From a more multi-dimensional and relational view necessary to CAT the limits of the ZPD idea are that it is a linear theory of learning and development. It doesn't take into account the added motivation for learning that might come from a mentor who is side by side and nurturing versus one who is challenging and impatient. It doesn't consider the relational space in interpersonal or attachment terms at all. From a CAT point of view, there is in any moment of development a three-dimensional ZPD of being interpersonally, educationally, and socially in the zone and stretch learning at a suitable pace. For example, the mentor might be holding the learner back by not noticing their readiness for the next level of learning. Or the learner might make a breakthrough in understanding but at the price of feeling inadequate and inferior or overly mollycoddled and protected by the emotional and interpersonal stance of the mentor. At a social level the language, class, ethnicity, and gender of the mentor vis a vis the learner will be informing the ZPD.

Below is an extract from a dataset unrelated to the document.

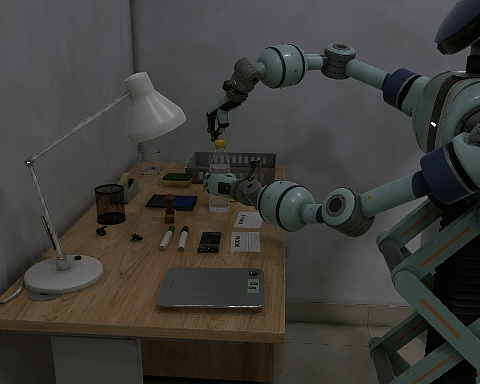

An amended way of describing this zonal interplay between what is learnt ( a step up from adding to adding and subtracting) and how it is learnt ( a validating, playful and curious relationship between child and mentor) is to see both as developmental elements of knowledge that can be internalised and replayed by the child. This amended zone would be cognitive, emotional, interpersonal, and social. To stress the interpersonal and relational dimensions of the learning experience and possible ruptures or threats to it (the child might be seeking approval and their learning capacity be hijacked by anxiety or over attention to the emotional stance of the mentor) a better looser and more dialogical phrase might be the Zone of Manageable Awareness.

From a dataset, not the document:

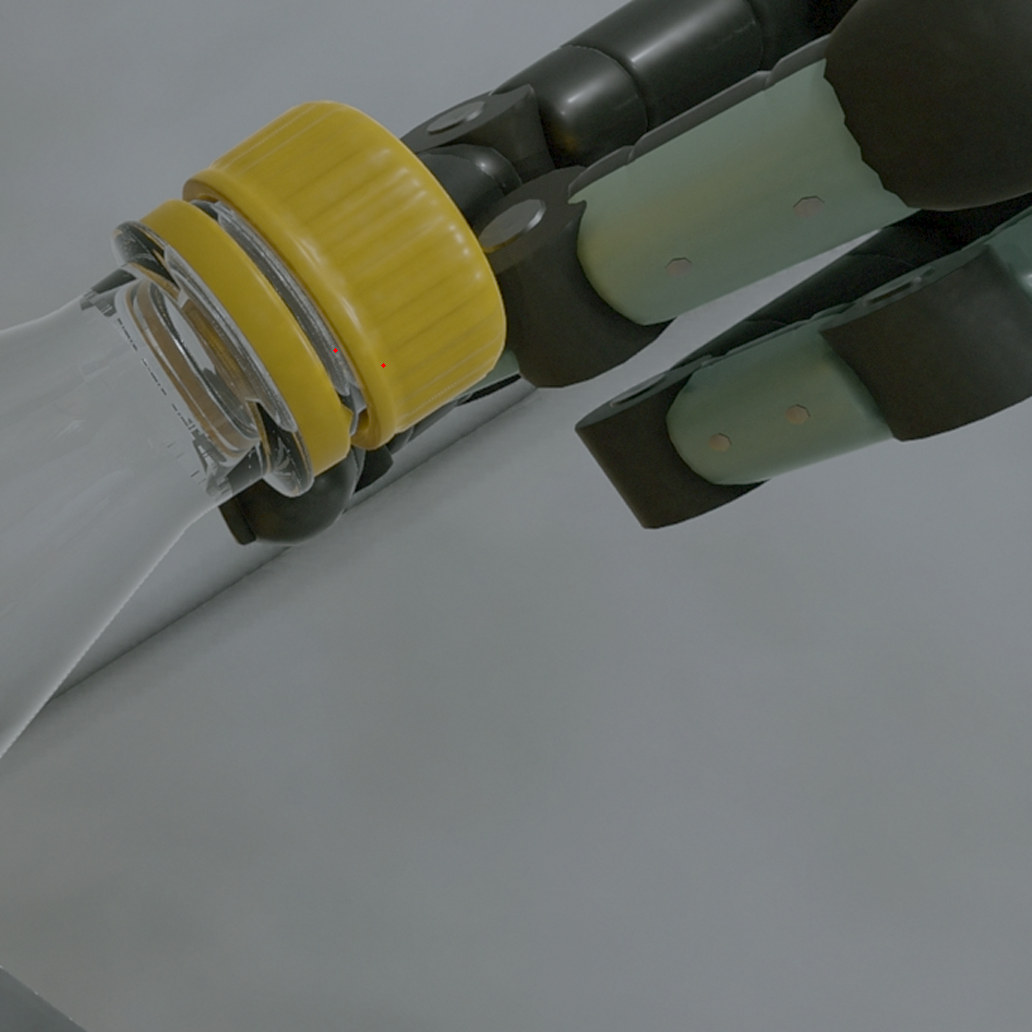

Since I have began using this phrase I have found that trainees in psychotherapy and clients grasp it immediately and warmly. It seems to be validating, non-judgemental and giving permission to go at your own pace. For interpersonal interactions and relationships, the Zone of Manageable Awareness can refer to the space within, between, and around the learner and mentor in a given context and at that given moment. It is variable, local, and contextual. It is the zone in perceptions of each other's thinking and feeling, what is said and voiced or not said, voiced or done. it is the noticing, naming, and negotiating of appropriate self-disclosure and a balance between being open and transparent while also maintaining a level of privacy or personal boundaries.
I have specifically found that mapping as we talk helps us have conversations with the ZMA as we can say where we want to go or dont feel ready to and this conversational mapping creates a scaffolding that can hold both the learning journey and the learning relationship within and between us. If I am not ready to bring something into awareness or when it does come into awareness I manage it in familiar restrictive or avoidant ways then that is interesting and as those breakthroughs that take new discoveries consciously and manageably.
Within this zone, there is space for a sense of connection and understanding and an experience of sharing enough information to develop communication and build rapport without feeling overwhelmed by exposure and withdrawing or shutting down intellectually or emotionally. It implies a healthy educational and emotional level of self-disclosure and mutual awareness between individuals. In that the zone of manageable awareness is in the space between us as well as within us it points to a more open and multi-layered two-person psychology rather than the narrower idea of the ZPD which although pointing to the dynamics of learning relationship is located in the individual psychology of the pupil or student.
I have not found this phrase being used anywhere else so try it for size, see where it might take you. Of course, as ever in the world of psychotherapy any idea builds on the wisdom and creativity of our predecessors and the Zone of Manageable Awareness would not come to mind without the Zone of Proximal Development having laid the ground before it.
The zone of managable awareness is a realtional space within between and around us.